CATALYST FIRST YEAR.
I’ve officially graduated from Catalyst First Year, a 9 month training program orchestrated around preparing me to live a lifestyle of loving the Lord first and being a voice to my generation to prepare the way for the Lord! It’s been a hard year as I was pressed by the Lord to run hard in an intense season, but it has been so exciting! I’ve longed for this kind of intensity and community and the Lord is faithful to give me the desires of my heart! This year God has really solidified the fear of the Lord in me. He did a deep work of breaking the bondage of fearing what others think of me and rooted me in a desire to give Him glory above all things. He has given me the grace to put my reputation to the side and the desire to allow him to be himself through me. May the Lamb who was slain receive the reward of his suffering!
“No eye has seen, nor ear has heard, and no mind has imagined what God has prepared for those who love him.” But it was to us that God revealed these things by his Spirit. For his Spirit searches out everything and shows us God’s deep secrets…and we have received God’s Spirit, so we can know the wonderful things God has freely given us [1 Corinthians 2:9-10, 12].

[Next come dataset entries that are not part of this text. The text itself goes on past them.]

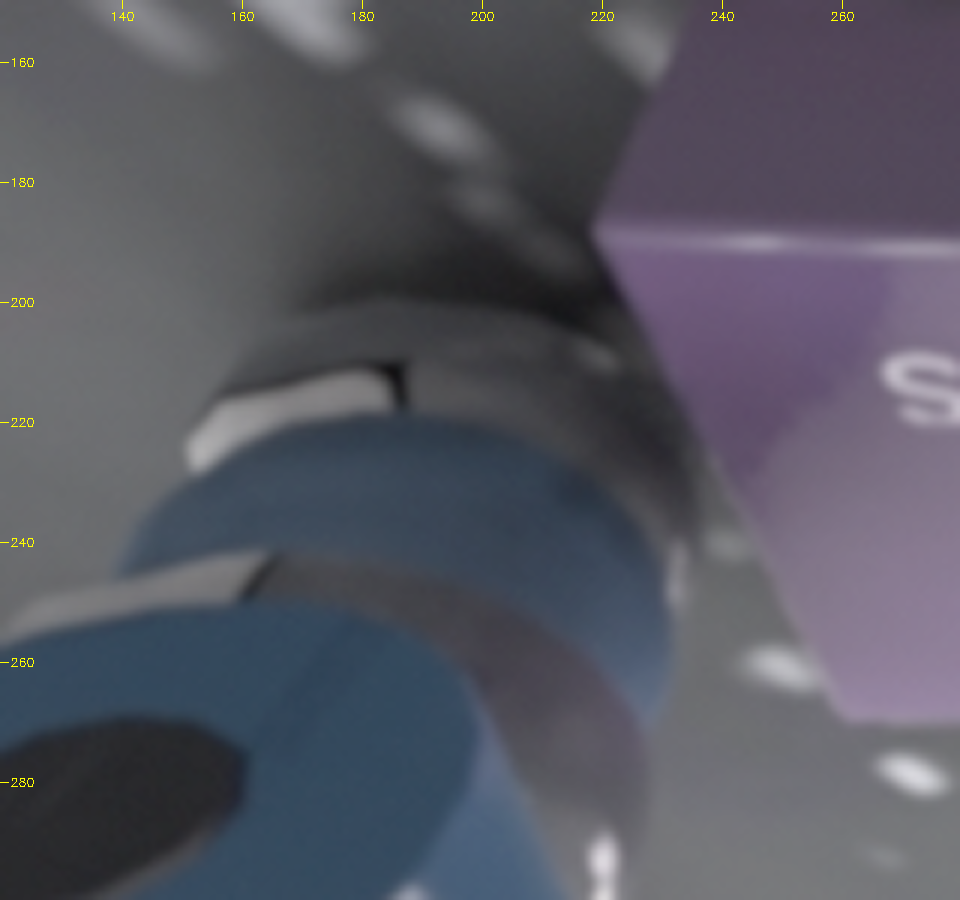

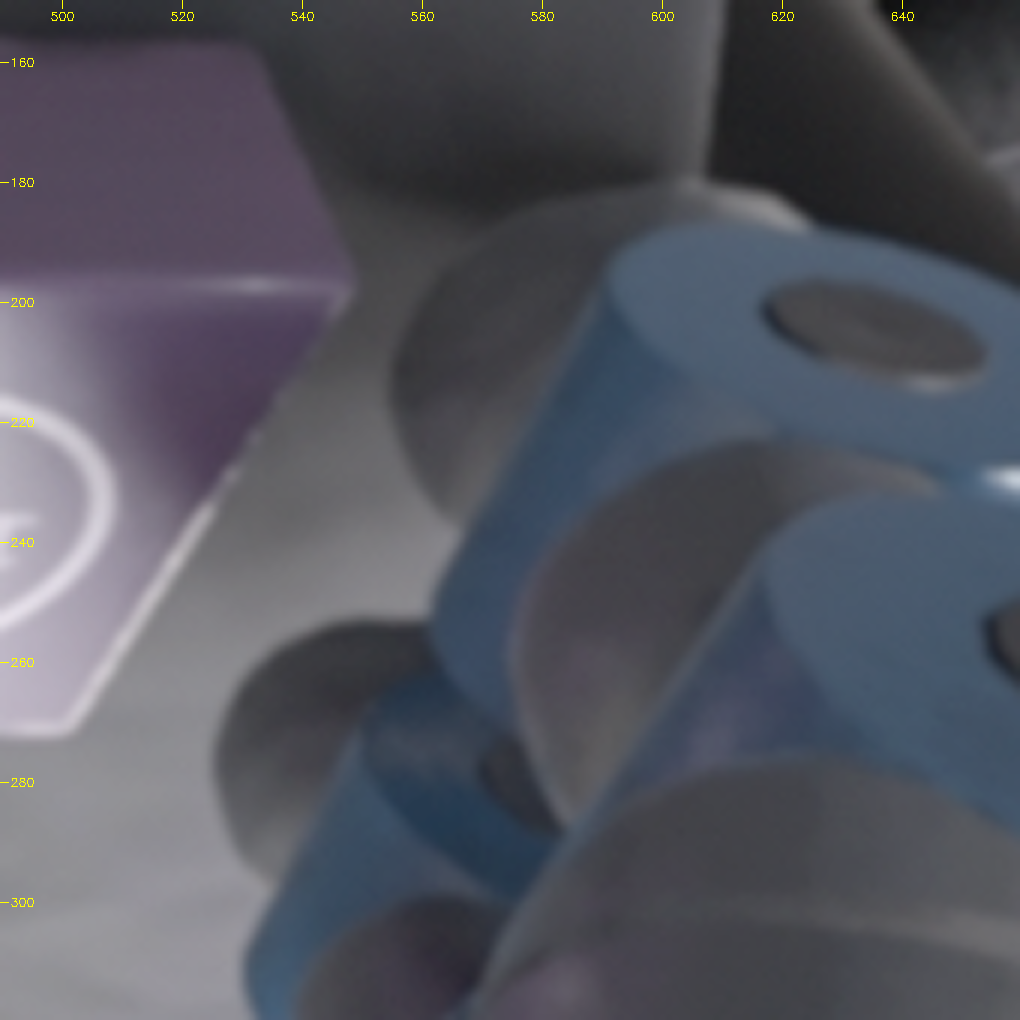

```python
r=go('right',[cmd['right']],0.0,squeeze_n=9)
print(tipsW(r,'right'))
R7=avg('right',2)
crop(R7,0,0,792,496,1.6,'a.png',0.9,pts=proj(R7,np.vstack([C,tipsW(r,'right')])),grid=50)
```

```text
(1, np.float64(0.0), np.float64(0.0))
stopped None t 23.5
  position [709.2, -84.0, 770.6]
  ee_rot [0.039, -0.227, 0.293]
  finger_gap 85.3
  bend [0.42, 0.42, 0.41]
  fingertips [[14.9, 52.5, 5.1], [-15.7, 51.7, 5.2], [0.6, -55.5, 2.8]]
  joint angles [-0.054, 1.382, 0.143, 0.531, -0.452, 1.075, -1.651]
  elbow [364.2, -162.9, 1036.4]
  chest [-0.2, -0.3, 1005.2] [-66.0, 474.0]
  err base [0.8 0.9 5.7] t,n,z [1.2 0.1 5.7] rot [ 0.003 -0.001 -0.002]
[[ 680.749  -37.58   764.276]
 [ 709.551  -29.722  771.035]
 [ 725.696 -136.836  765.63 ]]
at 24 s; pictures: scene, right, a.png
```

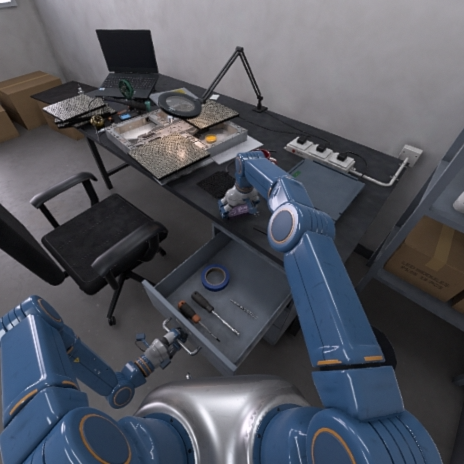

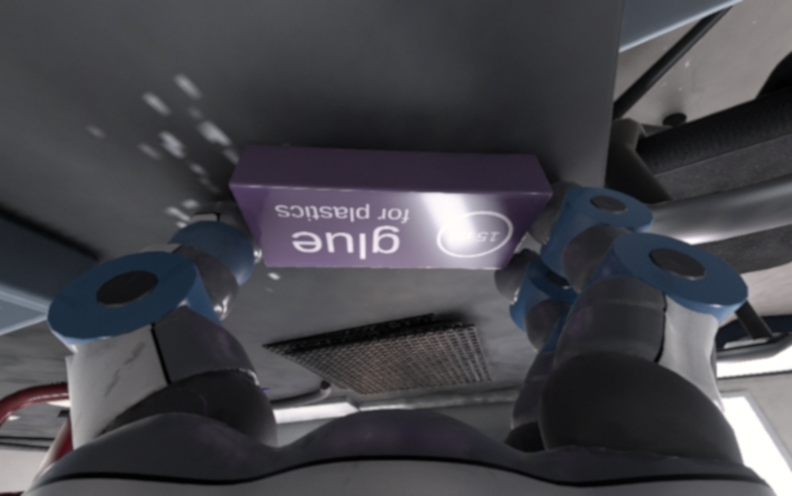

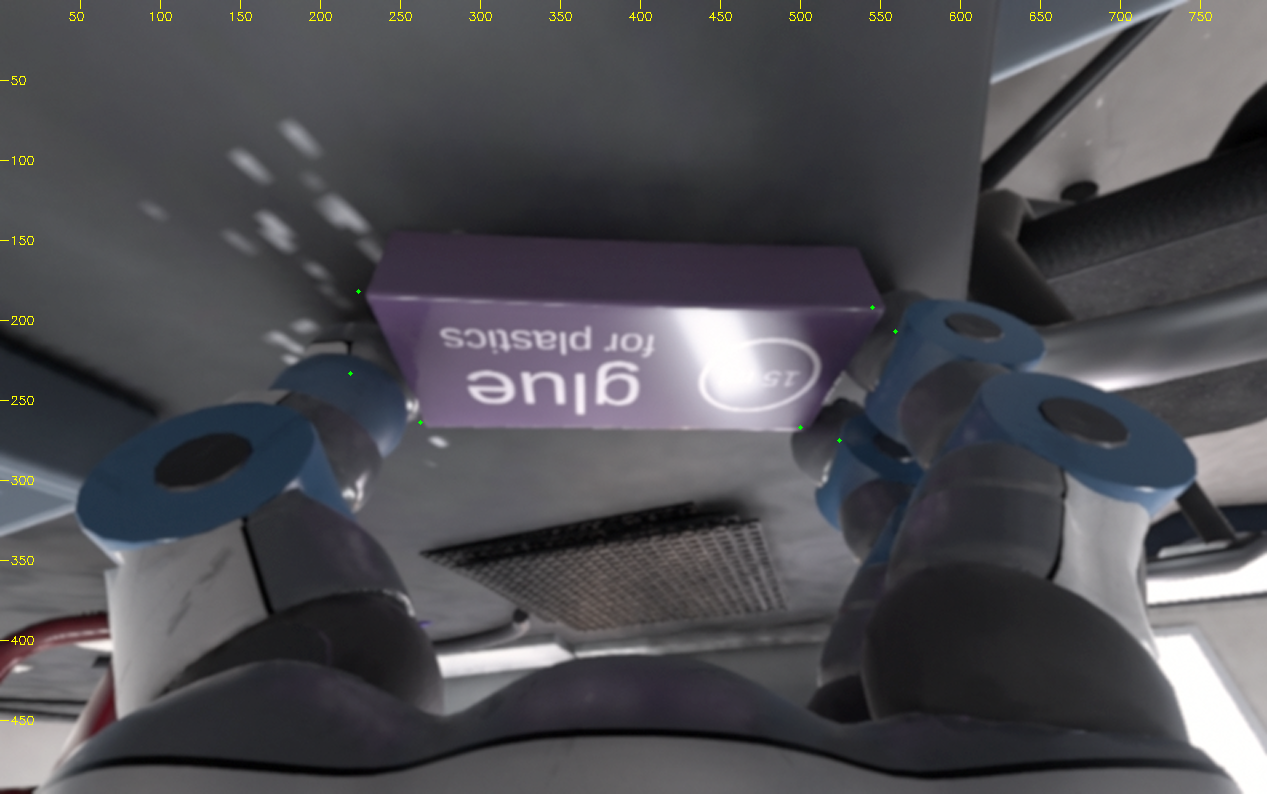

This summer the Lord has told me to cultivate my Korean language skills and to cook! I am excited to dive into what the Lord has in store for me. The first two meals that I’ve made so far are 떡볶이 & 순두부!! If you guys have any recipes or any good strategies in learning Korean, let me know. I’d love your advice on that. I’ve set a goal to be able to preach the Good News of Jesus in Korean by the end of the summer & gain more confidence in speaking it.
I AM A WOMAN.
Sigh…I know this sounds like a “duh” moment. But I didn’t realize how big the fight was to really allow myself to be who the Lord made me to be, a woman. I’m a professional at protecting myself and keeping people at an arm’s length. I’ve mastered the art of shutting out hurt or pain and shutting down when I’m embarrassed. But those days are over I say!! The Lord is awakening my heart to be a woman in all its beauty. There is something he wants to reveal about himself through me and he thought long and hard about who I would be and what aspect of his character I would reveal unto his glory…and I wanna let him!
PLANT YOUR GARDENS & LIVE.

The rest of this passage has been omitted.